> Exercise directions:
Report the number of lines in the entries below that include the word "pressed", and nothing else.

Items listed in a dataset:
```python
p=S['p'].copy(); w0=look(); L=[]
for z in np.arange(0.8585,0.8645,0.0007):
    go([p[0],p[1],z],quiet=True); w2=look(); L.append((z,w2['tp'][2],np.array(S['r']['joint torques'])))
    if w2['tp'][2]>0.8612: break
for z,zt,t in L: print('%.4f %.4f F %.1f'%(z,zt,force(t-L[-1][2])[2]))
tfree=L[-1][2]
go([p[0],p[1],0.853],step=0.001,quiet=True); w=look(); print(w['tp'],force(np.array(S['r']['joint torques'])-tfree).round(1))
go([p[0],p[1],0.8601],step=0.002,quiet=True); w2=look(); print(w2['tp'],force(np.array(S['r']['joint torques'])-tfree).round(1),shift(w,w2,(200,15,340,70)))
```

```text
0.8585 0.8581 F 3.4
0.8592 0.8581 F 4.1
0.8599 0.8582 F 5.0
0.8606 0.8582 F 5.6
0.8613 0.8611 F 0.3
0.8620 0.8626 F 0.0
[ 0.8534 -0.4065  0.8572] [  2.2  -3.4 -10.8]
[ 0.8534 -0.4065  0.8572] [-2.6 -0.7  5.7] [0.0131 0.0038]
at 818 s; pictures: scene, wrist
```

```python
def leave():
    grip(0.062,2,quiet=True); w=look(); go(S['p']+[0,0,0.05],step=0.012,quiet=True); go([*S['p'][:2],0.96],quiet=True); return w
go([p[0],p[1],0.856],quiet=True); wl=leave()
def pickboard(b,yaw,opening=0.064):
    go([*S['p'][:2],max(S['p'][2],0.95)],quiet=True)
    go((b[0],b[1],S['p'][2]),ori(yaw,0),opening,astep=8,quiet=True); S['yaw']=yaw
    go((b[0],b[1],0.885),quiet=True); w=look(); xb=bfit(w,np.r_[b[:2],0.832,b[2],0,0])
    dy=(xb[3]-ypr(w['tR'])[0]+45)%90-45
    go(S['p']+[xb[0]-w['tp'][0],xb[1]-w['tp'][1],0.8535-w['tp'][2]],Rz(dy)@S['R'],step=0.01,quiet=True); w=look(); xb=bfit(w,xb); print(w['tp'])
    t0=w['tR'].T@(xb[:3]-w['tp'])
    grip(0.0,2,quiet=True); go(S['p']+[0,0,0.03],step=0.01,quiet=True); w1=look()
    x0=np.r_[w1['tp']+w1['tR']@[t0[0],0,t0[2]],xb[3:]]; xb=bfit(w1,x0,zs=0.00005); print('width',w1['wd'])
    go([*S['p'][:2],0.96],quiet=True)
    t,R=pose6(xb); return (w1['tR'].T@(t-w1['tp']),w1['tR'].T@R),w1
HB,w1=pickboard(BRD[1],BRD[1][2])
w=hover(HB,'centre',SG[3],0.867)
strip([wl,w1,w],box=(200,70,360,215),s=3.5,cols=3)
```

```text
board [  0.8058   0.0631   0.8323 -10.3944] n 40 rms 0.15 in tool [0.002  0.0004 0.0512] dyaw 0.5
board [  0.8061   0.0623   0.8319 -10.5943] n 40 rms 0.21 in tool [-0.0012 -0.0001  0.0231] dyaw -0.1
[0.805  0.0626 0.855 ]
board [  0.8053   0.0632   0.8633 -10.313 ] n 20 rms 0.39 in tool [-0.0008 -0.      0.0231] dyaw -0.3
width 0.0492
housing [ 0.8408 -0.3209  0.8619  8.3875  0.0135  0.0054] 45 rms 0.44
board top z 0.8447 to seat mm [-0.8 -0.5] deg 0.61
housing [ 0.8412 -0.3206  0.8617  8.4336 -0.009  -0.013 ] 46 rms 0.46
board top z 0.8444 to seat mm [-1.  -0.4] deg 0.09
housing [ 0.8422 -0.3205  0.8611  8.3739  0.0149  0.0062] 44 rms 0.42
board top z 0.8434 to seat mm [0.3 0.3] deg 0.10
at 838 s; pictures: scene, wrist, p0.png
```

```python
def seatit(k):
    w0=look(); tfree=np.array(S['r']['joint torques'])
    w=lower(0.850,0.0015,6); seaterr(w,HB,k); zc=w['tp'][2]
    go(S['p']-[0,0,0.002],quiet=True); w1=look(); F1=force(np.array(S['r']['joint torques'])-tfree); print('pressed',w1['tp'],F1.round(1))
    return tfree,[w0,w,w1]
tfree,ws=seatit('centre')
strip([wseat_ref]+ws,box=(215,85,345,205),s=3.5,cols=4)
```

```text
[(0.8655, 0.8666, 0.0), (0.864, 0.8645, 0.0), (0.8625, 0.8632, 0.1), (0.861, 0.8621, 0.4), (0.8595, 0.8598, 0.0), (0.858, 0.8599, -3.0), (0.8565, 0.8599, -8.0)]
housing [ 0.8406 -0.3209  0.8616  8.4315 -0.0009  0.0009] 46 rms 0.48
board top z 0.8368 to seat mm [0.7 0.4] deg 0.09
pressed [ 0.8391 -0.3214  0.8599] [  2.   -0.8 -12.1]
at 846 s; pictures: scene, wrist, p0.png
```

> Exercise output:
2